Murdering someone does not get you a free pass into evilness. You are only evil if you do not feel remorse over it. If you feel any remorse, you are not evil. I believe there are agents of pure good and agents of pure evil in this world. Like in The Matrix trilogy, some people become hosts to these agents. Good agents NEVER become parasites, because it removes free will—an act which is inherently evil. Unlike in The Matrix, evil agents must be provoked or invited to possess you. Only very strong people can resist the full wrath of evil forces in the nether realm. Weak people cannot. Sometimes they remain agents of evil their whole lives, feeling no remorse because they’ve been transformed, just like when Captain Jean-Luc Picard became Locutus of Borg in Star Trek: The Next Generation. Every once in a while a shred of their old self pops up, and in these moments they have the power to escape the grip of the evil agent, as Picard did.

Do not tempt fate! Do not tempt dark forces! Do not offer yourself as a host to an agent of evil! Do not use weegie boards or tarot cards! Do not try to communicate with the dead unless you have confirmed psychic abilities! Before attempting to communicate with the dead, make sure you have confronted evil forces numerous times and persevered! If you have great difficulty communicating with a dead relative, you’re doing it wrong! If anyone does communicate with you, it will be an evil agent trying to trick you! Do not think that being possessed by an evil agent will be a fun, interesting, or beneficial experience! Do not think you can “handle it”! If you think you can “handle it,” you most certainly cannot! You have no idea how powerful evil is! You will end up murdering numerous people if you become an agent of evil!

Sorry for all the exclamation points, but this stuff is really important, and we all know that when something is important you do lots of shouting. :grin:

Everything fades in time. Even being possessed by an agent of evil. It will fade when you die and cross into the afterlife, and you will only be punished there if you punish yourself. Still, it is the ultimate egregious failure. Everything else pales in comparison. Fortunately, evil forces do not unleash their wrath on you unless you challenge or invite them.

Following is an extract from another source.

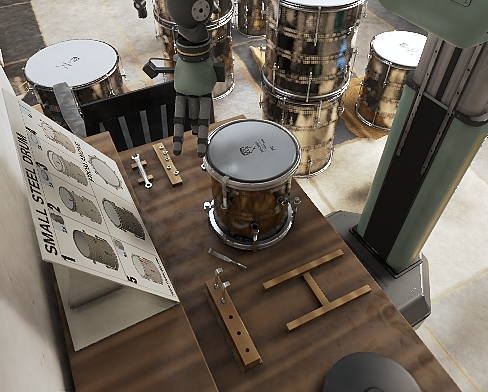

“Richard, you were doing really good up until all that metaphysical crap!”

*50 people unsubscribe from my blog* :blindfold:

Earlier I said that Churchill was evil. Churchill appears to be evil because he got England involved in World War II to make a name for himself. He did not do it for the benefit of his people. His cowardice is well documented. 65,000 English civilians died needlessly because of him, and numerous colonies were lost, yet he is now deified. England would be much more powerful now if not for him. He deserves no praise. I judge him to be evil because as far as I know, he expressed no remorse. His actions may not represent him, but you take that risk when judging someone. Your judgment is often wrong because you do not have complete information. The only person who can judge correctly is God. However judgment is convenient, powerful, and often necessary, even though we can’t get it right. We get as close as we can, and we use a sliding scale. A man must be proven guilty “beyond a shadow of a doubt” to be executed, however the accuracy requirements are appropriately lowered when the stakes are lower.

I hope you enjoyed this article. Before writing this, I had defined my beliefs on the meta-physical less completely, but the beliefs came to me intuitively while drafting this. They may not accurately represent the realities of the metaphysical world, but I will use them until I uncover better beliefs. I hate putting a codicil on this, but I have to.

This post is so OVER!

¹ As opposed to torture used to extract information.